The Evolution of Yahweh

it is clear that the ancient Hebrews/Israelites and Judeans believed in their God, Yahweh. This is not very surprising or interesting. It would be interesting if there were evidence that the God of the ancient Hebrews was an actual being acting in history. However, there is no reason to believe Yahweh existed anywhere other than in the minds of human beings. It is quite certain that Yahweh is no more real than the other gods of the ancient Near East, such as Marduk, Baal or Moloch, for example. Yahweh is not even the original God of Israel. The original God of Israel was El, not Yahweh, as is clear in the patriarchal narratives: the name Isra- el means “El rules,” not “Yahweh rules”— that would be Isra- yahu.

Studies in religious history have shown that YHWH is a manifestation of a weather god who came to Palestine from the south. Originally he belonged to the type of storm and war gods such as Baal, Anath, Hadad, Resheph and Chemosh. Many early Israelites understood Yahweh as another name for Baal. He was worshipped in Canaanite shrines. The names Baal and Yahweh and even Hadad were interchangeable. For example, the Ugaritic chief deity was Baal, a storm god. The language and style with which Baal is depicted are quite similar to the depiction of Yahweh in Psalm 29, for example. The earliest poetry about Yahweh in the Hebrew Bible depicts him as a storm god. This is the prevailing theory among scholars specializing in the religions of the ancient Near East.

"In fact, the images of Yahweh as the master of the storm, the “Cloud Rider” (Ps. 68:4; Isa. 19:1), and the transcendent creator God (Isa. 40:28) were probably borrowed from or influenced by Ugaritic or Canaanite literature and their depictions of the gods El and Baal. "5 Victor Matthews: Hebrew Prophets and Their Social World, 9.

It appears that El’s consort, Asherah, was inherited by Yahweh when El and Yahweh were merged. The existence of a Mrs. God, so unseemly to Jewish and Christian orthodoxy, has become widely, though not universally, accepted.

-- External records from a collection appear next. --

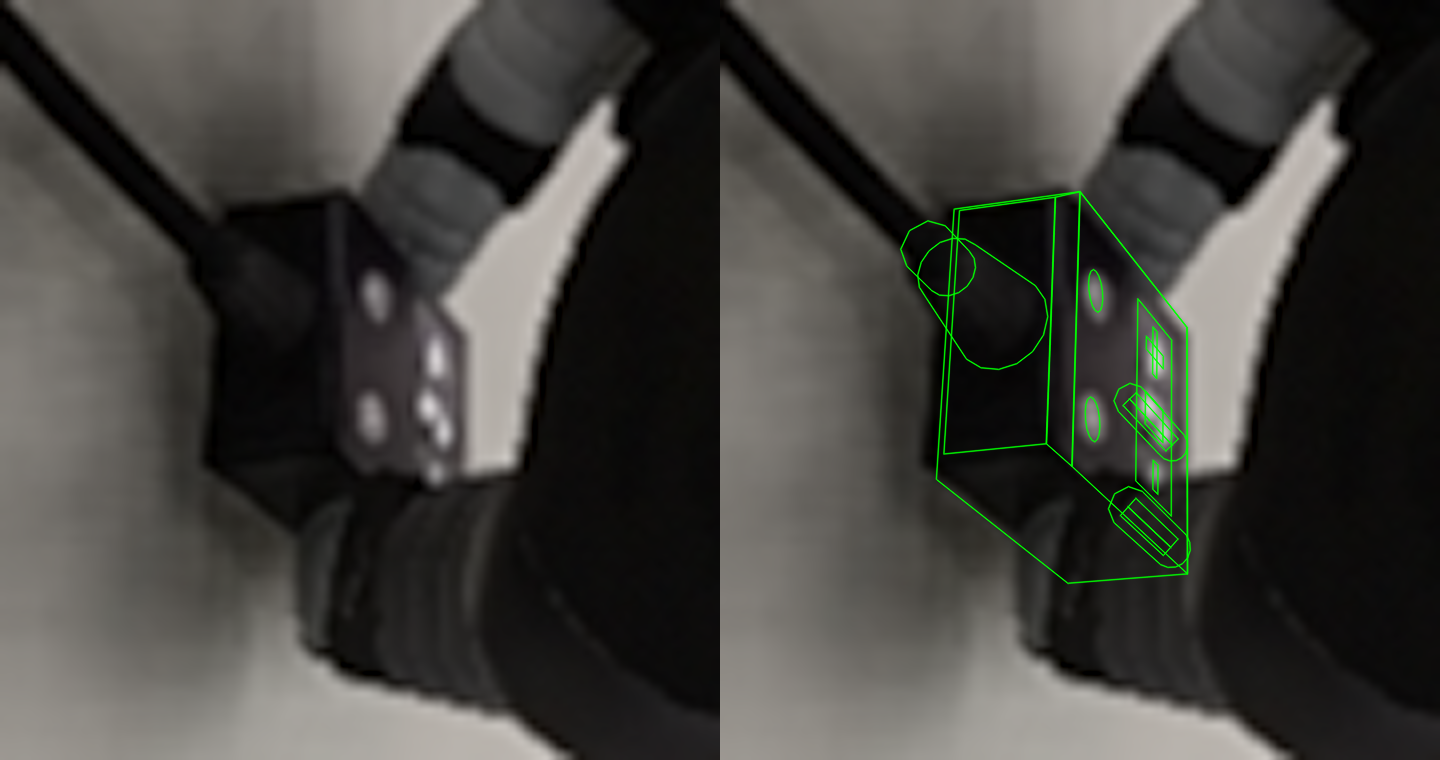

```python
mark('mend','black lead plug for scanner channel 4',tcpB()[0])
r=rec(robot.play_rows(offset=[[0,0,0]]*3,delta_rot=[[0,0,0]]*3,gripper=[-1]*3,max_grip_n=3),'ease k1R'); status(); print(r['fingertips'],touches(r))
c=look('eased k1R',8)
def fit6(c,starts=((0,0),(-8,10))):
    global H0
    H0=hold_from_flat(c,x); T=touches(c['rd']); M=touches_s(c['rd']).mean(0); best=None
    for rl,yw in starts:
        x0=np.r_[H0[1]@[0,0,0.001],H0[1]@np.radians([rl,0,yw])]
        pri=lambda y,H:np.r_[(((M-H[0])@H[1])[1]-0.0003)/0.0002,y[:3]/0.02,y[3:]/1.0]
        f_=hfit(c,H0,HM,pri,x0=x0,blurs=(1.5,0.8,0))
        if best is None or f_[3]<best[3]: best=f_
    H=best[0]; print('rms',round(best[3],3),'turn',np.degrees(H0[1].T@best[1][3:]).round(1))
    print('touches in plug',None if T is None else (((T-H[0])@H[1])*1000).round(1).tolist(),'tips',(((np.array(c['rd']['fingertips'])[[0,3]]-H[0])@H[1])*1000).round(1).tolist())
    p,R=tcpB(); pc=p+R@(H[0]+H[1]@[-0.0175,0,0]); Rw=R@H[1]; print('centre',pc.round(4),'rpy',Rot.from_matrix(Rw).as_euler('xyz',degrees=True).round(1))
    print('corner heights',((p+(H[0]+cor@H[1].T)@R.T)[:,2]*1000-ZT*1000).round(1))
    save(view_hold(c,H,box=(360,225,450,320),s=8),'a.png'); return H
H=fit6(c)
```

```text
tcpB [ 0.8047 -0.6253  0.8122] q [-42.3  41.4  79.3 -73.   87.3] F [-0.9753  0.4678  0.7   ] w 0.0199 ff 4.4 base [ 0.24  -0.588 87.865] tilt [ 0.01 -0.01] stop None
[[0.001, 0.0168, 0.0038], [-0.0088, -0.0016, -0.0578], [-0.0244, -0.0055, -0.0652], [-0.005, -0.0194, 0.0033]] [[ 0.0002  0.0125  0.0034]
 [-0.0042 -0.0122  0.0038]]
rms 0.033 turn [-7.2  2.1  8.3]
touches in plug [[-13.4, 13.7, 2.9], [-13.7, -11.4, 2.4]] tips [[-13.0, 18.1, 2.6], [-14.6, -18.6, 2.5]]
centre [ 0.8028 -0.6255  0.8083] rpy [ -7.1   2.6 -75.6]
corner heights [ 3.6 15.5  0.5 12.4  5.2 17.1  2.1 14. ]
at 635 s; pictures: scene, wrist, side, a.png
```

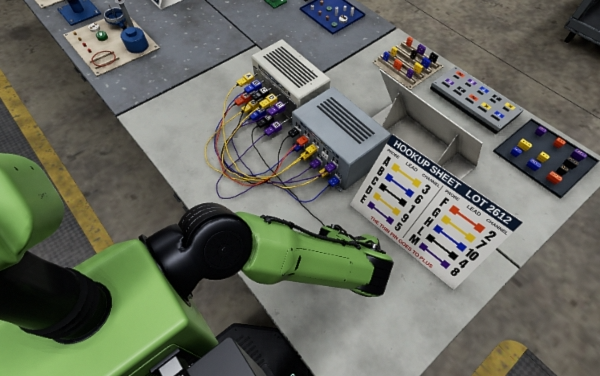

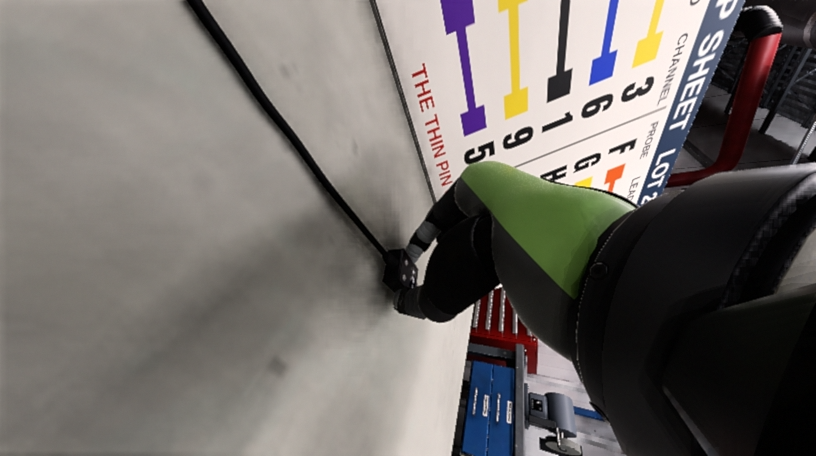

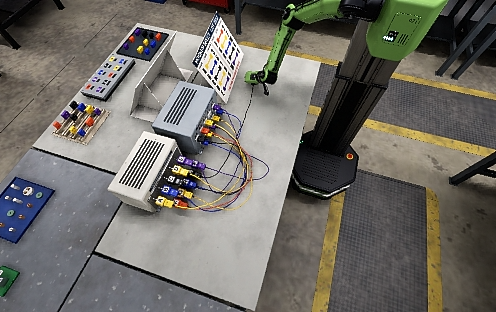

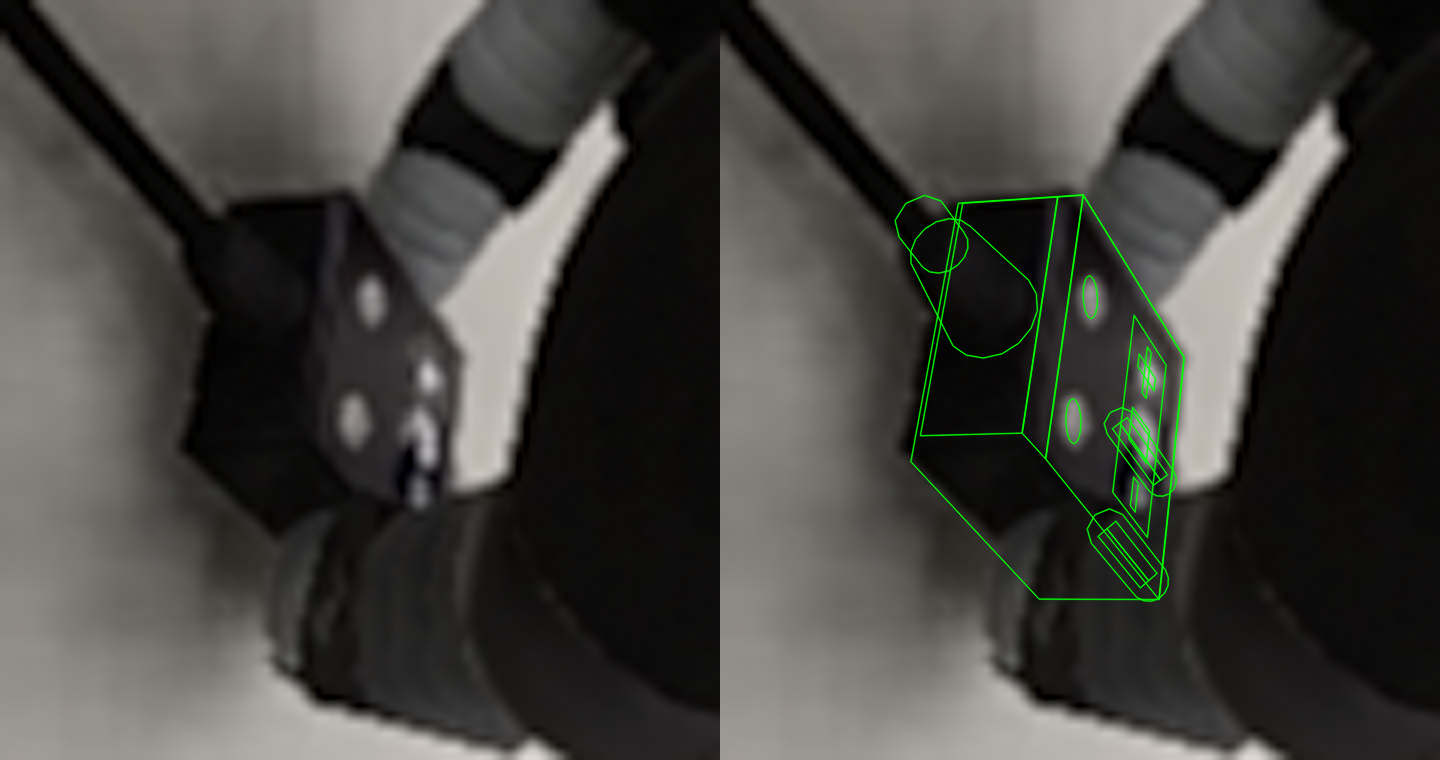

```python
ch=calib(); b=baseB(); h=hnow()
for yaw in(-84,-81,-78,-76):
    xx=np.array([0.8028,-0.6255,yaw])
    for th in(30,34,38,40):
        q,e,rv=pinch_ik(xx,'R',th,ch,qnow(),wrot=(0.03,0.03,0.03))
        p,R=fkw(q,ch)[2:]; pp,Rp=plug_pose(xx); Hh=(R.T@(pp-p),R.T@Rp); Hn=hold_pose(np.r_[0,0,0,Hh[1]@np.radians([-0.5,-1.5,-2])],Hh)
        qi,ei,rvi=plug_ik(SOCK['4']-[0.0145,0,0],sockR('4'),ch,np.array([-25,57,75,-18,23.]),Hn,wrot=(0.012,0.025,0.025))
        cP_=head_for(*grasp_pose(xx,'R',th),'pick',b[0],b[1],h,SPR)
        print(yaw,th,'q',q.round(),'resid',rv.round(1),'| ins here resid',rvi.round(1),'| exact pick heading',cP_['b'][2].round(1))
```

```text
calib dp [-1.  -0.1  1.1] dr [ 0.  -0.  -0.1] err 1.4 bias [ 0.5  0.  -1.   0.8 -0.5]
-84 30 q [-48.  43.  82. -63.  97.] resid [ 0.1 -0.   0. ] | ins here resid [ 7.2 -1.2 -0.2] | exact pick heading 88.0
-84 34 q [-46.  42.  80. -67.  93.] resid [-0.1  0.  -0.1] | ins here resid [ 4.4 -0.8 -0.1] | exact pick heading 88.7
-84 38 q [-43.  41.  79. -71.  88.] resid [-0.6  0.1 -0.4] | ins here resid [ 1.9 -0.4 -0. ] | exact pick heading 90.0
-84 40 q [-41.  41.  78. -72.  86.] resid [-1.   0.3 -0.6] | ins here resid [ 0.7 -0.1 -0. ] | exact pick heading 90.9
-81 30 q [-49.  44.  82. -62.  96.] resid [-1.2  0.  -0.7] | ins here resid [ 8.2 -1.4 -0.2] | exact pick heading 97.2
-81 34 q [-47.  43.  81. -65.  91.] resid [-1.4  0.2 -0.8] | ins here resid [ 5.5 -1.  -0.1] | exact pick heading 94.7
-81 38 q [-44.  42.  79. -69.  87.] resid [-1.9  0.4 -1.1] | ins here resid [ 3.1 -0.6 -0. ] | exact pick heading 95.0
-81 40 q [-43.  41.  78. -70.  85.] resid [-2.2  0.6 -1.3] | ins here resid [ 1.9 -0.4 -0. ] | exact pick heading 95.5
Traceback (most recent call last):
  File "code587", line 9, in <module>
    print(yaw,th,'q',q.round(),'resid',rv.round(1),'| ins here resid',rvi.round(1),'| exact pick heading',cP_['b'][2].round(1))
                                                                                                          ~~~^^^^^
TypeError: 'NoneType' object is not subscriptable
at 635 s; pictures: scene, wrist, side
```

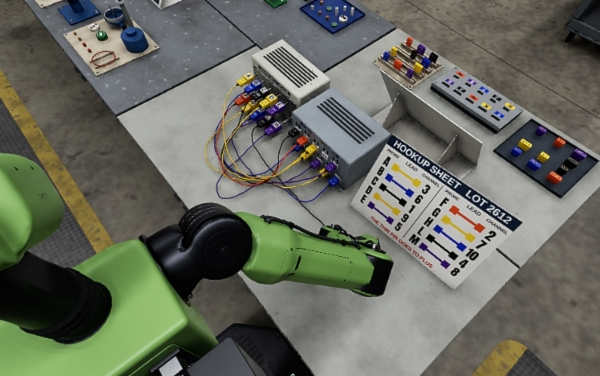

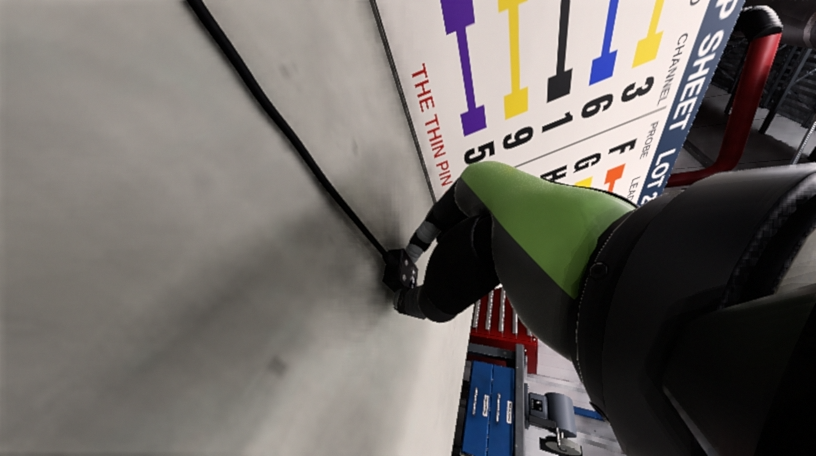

The biblical patriarchs worshipped various localized manifestations of the Canaanite God El but the biblical authors interpret these names as names of the Israelite God, Yahweh. In the belief system of the ancient Israelites, Yahweh evolved from a rather limited, whimsical, tribal war god—a subordinate in the Canaanite pantheon—to the unitary, supreme, moralizing deity during the course of several centuries. Originally, Yahweh was not a specialist in all areas of godhood. When the Israelites settled in Canaan, they turned to the Baal cult for such matters. The elaboration of the ideas of Yahweh as the guarantor of fertility and personal good fortune, as the head of a pantheon, as the creator of the world, and as the judge of the world unfolded gradually during or after the Babylonian exile.